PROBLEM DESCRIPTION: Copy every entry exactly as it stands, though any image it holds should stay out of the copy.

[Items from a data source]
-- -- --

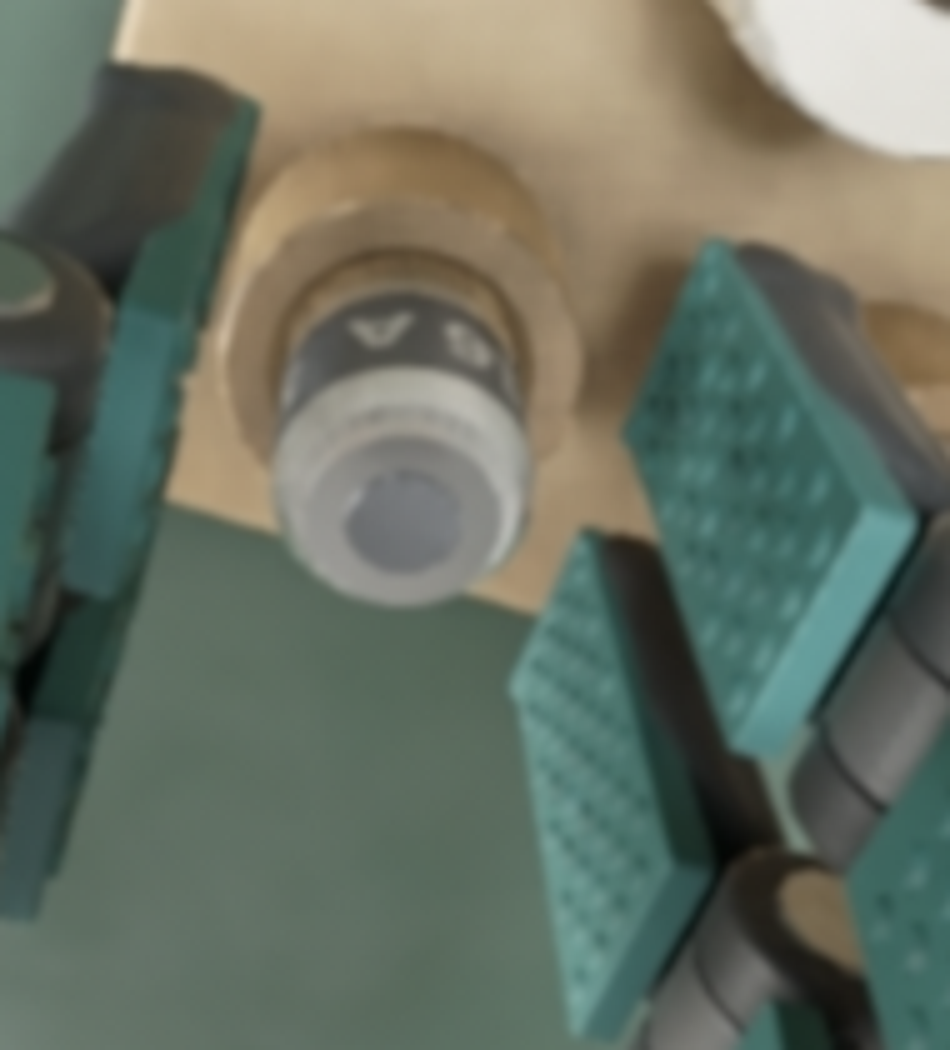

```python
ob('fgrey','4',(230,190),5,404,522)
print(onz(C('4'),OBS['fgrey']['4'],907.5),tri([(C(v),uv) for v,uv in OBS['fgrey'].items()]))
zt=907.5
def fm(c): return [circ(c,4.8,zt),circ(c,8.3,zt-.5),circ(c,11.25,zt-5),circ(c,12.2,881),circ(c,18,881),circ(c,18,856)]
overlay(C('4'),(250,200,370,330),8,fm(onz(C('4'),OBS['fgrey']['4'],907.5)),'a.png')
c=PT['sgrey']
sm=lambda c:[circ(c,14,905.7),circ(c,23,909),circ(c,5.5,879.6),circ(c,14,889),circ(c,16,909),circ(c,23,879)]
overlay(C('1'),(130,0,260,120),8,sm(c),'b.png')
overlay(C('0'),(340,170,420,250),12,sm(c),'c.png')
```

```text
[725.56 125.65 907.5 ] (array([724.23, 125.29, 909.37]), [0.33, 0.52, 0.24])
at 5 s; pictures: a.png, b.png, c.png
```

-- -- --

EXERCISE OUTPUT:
```python
ob('fgrey','4',(230,190),5,404,522)
print(onz(C('4'),OBS['fgrey']['4'],907.5),tri([(C(v),uv) for v,uv in OBS['fgrey'].items()]))
zt=907.5
def fm(c): return [circ(c,4.8,zt),circ(c,8.3,zt-.5),circ(c,11.25,zt-5),circ(c,12.2,881),circ(c,18,881),circ(c,18,856)]
overlay(C('4'),(250,200,370,330),8,fm(onz(C('4'),OBS['fgrey']['4'],907.5)),'a.png')
c=PT['sgrey']
sm=lambda c:[circ(c,14,905.7),circ(c,23,909),circ(c,5.5,879.6),circ(c,14,889),circ(c,16,909),circ(c,23,879)]
overlay(C('1'),(130,0,260,120),8,sm(c),'b.png')
overlay(C('0'),(340,170,420,250),12,sm(c),'c.png')
```

```text
[725.56 125.65 907.5 ] (array([724.23, 125.29, 909.37]), [0.33, 0.52, 0.24])
at 5 s; pictures: a.png, b.png, c.png
```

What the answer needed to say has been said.